In conclusion, our findings position CCH as a promising therapeutic alternative for ACD by modulating lymphocyte-mediated immune responses and suppressing pro-inflammatory cytokines, combining DEX-comparable efficacy with improved safety.

Funding Statement

This study was supported by the Natural Science Foundation of China (32260239), the Natural Science Basic Research Program of Shaanxi Province (2024JC-YBMS-726, 2020JZ-56), the Key Research and Development Program of Shaanxi Province (2024SF-YBXM-347) and the Program for Science and Technology Innovation Team in Xi’an Medical University (2021TD05).
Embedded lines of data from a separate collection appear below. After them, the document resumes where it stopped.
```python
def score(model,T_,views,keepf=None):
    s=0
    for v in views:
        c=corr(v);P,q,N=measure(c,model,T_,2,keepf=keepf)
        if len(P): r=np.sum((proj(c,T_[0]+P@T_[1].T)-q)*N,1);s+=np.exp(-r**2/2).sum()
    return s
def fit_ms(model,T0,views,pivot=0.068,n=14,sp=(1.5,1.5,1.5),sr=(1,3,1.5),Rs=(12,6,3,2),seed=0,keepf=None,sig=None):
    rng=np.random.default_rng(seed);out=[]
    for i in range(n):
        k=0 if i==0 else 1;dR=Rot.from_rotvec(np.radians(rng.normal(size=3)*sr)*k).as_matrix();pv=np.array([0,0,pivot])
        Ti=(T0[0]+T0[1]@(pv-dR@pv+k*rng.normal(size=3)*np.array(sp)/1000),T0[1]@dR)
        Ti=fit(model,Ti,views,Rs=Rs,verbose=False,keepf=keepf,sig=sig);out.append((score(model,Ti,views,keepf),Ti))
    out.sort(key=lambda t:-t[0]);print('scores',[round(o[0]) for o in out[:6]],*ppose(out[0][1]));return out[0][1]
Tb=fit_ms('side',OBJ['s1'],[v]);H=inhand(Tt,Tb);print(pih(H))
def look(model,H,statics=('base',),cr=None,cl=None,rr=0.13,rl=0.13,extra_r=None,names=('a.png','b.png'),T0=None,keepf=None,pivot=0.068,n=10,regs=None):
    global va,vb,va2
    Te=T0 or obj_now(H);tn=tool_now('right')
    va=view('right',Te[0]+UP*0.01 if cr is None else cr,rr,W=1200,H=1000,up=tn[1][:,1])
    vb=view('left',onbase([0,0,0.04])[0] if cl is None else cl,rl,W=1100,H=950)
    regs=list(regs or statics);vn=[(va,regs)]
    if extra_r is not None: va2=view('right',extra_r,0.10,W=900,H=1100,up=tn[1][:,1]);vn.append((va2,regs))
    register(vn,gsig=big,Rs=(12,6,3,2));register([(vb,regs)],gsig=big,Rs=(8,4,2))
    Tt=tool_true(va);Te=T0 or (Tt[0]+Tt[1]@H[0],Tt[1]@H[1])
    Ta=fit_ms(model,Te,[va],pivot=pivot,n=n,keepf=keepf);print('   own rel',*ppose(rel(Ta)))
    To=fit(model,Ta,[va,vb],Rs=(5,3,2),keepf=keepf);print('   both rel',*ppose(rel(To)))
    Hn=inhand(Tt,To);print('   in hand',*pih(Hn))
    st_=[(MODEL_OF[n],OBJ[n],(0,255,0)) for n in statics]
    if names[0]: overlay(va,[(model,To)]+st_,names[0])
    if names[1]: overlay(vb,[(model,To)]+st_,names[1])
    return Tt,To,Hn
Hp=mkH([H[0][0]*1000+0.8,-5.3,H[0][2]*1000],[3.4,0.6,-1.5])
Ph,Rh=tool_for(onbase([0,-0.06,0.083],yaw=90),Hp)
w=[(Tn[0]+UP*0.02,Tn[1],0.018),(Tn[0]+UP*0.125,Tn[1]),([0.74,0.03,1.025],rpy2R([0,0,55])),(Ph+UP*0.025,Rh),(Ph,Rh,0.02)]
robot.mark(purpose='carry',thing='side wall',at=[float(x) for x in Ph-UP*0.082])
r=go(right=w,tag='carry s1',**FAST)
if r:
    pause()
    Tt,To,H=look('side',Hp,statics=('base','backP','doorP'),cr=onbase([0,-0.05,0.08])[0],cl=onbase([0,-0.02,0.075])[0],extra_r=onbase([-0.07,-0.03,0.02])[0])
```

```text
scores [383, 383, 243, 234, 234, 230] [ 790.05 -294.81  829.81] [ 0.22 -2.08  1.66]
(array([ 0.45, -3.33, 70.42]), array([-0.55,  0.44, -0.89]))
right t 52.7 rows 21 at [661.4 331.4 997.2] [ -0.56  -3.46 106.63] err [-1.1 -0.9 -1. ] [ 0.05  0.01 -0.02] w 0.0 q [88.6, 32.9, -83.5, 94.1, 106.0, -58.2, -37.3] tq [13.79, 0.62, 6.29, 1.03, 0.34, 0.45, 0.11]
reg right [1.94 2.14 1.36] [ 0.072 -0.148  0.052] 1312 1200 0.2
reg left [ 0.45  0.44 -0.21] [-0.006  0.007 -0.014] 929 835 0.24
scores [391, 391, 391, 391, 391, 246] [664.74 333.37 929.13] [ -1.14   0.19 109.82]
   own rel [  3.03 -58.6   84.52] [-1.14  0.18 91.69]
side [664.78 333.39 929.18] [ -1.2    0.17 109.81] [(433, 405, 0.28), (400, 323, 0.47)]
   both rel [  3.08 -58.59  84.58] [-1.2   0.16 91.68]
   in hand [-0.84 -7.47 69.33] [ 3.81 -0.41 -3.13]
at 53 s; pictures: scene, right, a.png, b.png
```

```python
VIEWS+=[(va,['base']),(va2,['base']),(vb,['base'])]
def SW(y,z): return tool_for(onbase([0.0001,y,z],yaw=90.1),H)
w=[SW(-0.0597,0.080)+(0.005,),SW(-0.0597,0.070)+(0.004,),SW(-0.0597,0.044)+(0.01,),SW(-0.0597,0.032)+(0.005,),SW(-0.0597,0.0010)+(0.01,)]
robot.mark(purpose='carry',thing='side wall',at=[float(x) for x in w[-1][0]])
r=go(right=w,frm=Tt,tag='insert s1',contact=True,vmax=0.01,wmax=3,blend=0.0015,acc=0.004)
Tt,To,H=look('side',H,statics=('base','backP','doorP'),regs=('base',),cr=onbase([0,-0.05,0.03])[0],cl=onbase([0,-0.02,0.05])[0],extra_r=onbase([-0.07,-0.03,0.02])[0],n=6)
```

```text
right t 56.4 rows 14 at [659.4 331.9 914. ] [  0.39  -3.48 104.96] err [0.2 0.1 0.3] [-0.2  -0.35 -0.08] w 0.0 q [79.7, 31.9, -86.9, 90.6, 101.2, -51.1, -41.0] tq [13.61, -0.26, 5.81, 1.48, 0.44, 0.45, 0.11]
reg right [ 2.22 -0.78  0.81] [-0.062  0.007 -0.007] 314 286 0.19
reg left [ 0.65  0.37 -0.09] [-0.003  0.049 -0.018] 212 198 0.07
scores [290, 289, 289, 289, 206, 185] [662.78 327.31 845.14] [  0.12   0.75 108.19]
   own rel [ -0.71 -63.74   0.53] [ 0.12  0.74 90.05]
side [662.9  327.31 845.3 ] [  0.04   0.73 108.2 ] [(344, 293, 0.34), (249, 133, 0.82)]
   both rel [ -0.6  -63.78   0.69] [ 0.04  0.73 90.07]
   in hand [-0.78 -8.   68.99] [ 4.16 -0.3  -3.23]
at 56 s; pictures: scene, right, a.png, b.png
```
Declaration of Generative AI in Scientific Writing

The article did not employ any AI technology.

Data Sharing Statement

The data that support the findings of this study are available from the corresponding author upon reasonable request.

Ethical Approval

All animal experimental procedures were conducted in strict compliance with institutional and national guidelines for the care and use of laboratory animals. The study protocol was reviewed and approved by the Institutional Animal Care and Use Committee of Xi’an Medical University (Approval No. XYLS2021208). All efforts were made to minimize animal suffering and reduce the number of animals used, in accordance with the ARRIVE guidelines.

Author Contributions

Gaoxiang Huang; Conceptualization, Formal analysis, Funding acquisition, Investigation, Writing - original draft. Dongmei Wei; Formal analysis, Investigation, Methodology, Validation, Writing - original draft. Wei Zhao; Methodology, Software. Hao Xu; Data curation, Methodology, Validation. Yankang Wang; Data curation, Investigation, Methodology. Xinyao Fu; Data curation, Investigation, Methodology, Software. Ye Yang; Investigation, Methodology, Software. Rong Li; Methodology, Validation. Xuzhen Wang; Methodology, Resources. Kai Zhou; Conceptualization, Funding acquisition, Project administration, Writing - review & editing. Jing Luan; Conceptualization, Funding acquisition, Methodology, Project administration, Supervision, Writing - review & editing. All authors took part in drafting, revising or critically reviewing the article; gave final approval of the version to be published; have agreed on the journal to which the article has been submitted; and agree to be accountable for all aspects of the work.

Disclosure

The corresponding author Jing Luan holds a Chinese invention patent (Patent No. ZL202411256525.1) related to the compound reported in this study. This may constitute a potential conflict of interest regarding the commercial exploitation of the technology. The authors have no other conflicts of interest to declare.